From The Pastor's Desk:
I am continuing from last week’s letter when I began to take a look at Vatican Council II, 61 years later. As a part of our Eucharistic Revival, the parish council has looked over and we have quietly changed a few areas in our celebration of the mass. This week I am giving some of the directives from the Council found in the Constitution on the Sacred Liturgy. As a side note, when I was in graduate school at St. Meinrad School of Theology we were told it takes a 100 years for a council’s decrees to truly be implemented.

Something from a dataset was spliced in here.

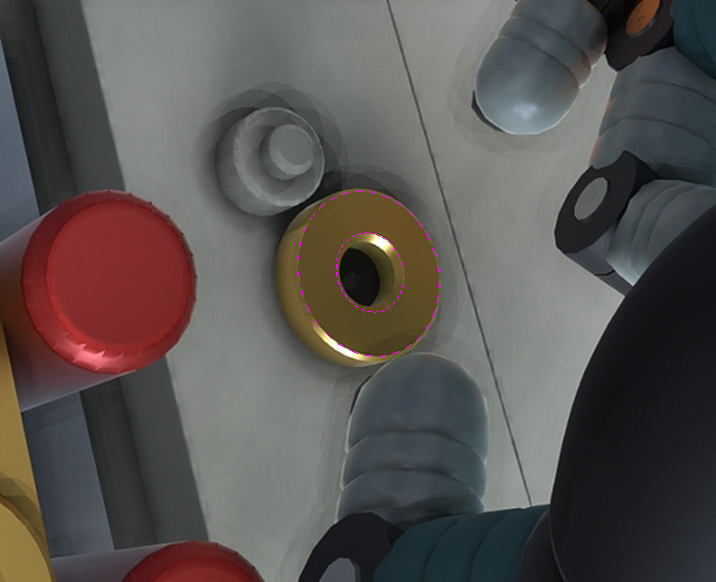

We still have close to 40 years on that type of time line and we can see people in the church pushing back against the documents especially in the area of liturgical worship.
The Constitution on the Sacred Liturgy, was approved almost unanimously by the Second Ecumenical Council of the Vatican and was promulgated in solemn session on December 4, 1963. The Roman Missal which we now use at the altar, was a result of the Council. It took a little over 50 years for the revisions and translation into English to be accepted by the Commission on Liturgy at the Vatican. During those years we had a number of books called Sacramentary as the Commission worked on the Roman Missal translation. What we now use called the Roman Missal is as close to the Latin translation of the past.
The directives out of the Constitution was to promote, the active participation of the people. The whole of the Constitution on the Sacred Liturgy is not just changing of the liturgical rites, texts and language. Its aim was to foster the formation of the people and that the pastoral activity of the sacred liturgy is the fulfillment of that activity.
The liturgy, even though it is the center of our Catholic worship, is not the whole of the Church’s activity. As the Constitution states, “great care must be taken that pastoral work be properly linked with it.” To conclude that paragraph, “there are to be close links between liturgy, catechesis, religious instruction and preaching.”
This year beginning this month of June, through June of 2024 of the National Eucharistic revival, we are in the Year of Parish Revival. There are four areas, or four invitations 1) to Reinvigorate our worship, 2) Personal Encounters, 3) Faith Formation and 4) Missionary sending among those in need.
Please welcome our Mission Co-op Priest next weekend.